- Genre: Game show
- Presented by: Dermot O'Leary
- Narrated by: Brian Blessed
- Country of origin: United Kingdom
- Original language: English
- No. of series: 1
- No. of episodes: 6

Production
- Production location: Pinewood Studios
- Running time: 60 minutes
- Production company: Youngest Media

Original release
- Network: ITV
- Release: 2 February – 9 March 2019

= Small Fortune =

Small Fortune is a British game show which aired on ITV between 2 February and 9 March 2019.

== Gameplay ==
Teams of three contestants are tasked with completing dexterity-intensive challenges taking place within miniature scale models of real-world locations. The nominated contestant is allowed only one attempt, with each completed challenge adding a maximum of £50,000 to a jackpot.
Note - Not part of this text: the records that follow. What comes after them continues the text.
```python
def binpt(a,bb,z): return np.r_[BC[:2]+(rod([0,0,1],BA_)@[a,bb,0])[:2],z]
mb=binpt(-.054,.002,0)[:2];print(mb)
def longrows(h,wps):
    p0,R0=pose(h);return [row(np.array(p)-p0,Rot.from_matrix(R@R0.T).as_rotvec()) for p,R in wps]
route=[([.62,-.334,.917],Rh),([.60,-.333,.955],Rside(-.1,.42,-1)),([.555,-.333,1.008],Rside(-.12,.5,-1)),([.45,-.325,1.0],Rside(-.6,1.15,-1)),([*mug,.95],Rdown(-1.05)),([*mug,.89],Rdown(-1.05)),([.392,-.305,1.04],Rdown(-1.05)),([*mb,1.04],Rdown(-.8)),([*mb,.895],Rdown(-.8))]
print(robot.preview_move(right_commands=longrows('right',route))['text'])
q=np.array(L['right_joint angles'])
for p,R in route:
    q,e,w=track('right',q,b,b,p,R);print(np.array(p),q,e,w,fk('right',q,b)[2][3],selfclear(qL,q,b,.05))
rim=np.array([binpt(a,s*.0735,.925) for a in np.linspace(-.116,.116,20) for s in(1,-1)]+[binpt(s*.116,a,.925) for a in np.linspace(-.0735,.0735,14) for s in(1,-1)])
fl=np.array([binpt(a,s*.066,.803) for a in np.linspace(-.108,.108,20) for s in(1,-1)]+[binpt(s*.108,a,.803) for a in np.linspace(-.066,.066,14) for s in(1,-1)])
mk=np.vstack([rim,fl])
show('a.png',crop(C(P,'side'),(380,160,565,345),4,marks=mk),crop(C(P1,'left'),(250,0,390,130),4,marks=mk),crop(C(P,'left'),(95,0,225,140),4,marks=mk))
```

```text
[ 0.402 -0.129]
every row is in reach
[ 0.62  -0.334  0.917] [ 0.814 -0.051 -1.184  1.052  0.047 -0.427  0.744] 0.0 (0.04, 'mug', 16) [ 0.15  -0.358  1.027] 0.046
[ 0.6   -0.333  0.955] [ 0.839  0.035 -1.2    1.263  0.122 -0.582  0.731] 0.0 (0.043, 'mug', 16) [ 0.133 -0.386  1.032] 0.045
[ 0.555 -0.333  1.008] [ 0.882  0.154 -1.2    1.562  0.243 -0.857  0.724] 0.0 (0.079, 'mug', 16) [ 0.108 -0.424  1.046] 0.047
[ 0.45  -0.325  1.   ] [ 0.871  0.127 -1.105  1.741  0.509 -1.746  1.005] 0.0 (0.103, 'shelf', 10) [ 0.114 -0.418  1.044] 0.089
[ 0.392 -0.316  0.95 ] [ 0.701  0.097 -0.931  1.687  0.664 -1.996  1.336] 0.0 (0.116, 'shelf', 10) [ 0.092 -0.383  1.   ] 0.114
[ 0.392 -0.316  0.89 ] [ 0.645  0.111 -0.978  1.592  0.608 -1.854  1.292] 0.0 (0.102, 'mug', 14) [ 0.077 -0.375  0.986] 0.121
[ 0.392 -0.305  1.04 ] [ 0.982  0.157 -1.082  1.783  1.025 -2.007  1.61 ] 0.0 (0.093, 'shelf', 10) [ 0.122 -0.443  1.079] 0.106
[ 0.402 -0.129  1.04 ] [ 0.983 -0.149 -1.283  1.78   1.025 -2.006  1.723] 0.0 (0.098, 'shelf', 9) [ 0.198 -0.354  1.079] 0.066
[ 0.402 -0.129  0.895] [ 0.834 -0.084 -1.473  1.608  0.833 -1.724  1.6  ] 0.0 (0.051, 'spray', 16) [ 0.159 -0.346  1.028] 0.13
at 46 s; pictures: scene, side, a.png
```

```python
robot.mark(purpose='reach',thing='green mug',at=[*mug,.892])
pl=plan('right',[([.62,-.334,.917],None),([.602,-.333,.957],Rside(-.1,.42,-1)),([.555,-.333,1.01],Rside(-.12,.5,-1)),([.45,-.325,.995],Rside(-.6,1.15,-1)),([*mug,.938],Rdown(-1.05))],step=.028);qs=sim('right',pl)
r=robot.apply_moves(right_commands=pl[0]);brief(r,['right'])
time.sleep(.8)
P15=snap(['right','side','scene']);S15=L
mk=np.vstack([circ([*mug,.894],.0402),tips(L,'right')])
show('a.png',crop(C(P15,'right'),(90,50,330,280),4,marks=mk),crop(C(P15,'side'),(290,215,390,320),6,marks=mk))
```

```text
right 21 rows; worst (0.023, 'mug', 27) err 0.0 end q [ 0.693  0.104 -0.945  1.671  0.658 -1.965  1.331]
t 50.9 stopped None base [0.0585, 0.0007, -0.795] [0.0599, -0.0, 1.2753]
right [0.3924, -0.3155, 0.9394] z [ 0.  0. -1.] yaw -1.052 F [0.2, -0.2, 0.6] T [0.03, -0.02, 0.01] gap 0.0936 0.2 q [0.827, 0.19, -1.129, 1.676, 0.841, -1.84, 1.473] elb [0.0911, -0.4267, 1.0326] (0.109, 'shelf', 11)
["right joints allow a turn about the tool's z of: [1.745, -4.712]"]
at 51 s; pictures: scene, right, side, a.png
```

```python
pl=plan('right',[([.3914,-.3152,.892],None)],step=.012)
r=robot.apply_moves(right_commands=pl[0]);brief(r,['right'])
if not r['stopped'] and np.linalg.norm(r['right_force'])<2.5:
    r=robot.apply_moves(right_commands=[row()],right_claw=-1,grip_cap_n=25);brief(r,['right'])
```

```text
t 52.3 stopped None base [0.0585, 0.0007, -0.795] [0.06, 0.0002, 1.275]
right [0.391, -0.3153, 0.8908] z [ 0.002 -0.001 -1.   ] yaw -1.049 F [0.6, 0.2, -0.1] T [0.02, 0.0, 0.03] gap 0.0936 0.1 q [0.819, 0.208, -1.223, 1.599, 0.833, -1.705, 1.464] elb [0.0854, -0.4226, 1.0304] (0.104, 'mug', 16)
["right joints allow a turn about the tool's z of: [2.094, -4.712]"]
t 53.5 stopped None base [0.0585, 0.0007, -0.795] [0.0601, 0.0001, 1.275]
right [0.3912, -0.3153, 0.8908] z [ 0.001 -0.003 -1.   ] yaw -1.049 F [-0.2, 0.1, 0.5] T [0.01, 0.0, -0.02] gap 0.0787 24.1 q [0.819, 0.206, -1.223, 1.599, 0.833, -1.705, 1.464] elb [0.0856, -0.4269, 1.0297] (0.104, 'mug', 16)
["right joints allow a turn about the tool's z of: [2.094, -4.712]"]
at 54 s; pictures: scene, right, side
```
The contestant is allowed one free practice attempt, but each additional attempt deducts 10% from the round's pot.

Whichever team wins the best of five challenges must play one more challenge to claim the jackpot. All team members who complete their respective challenge are eligible to attempt the final challenge; as before, each contestant receives one free practice and one attempt at the challenge (with each additional practice deducting 10% from the total jackpot).

== International adaptations ==
On 3 April 2019, NBC ordered an American version of Small Fortune, co-produced by Universal Television Alternative. On 23 June 2020, NBC announced that actor and comedian Lil Rel Howery would host and executive produce, with production beginning in late 2020. It premiered on 31 May 2021 and ended on 19 July 2021.

On 16 January 2020, the format was sold to South Korea's TVN, with a four-episode order.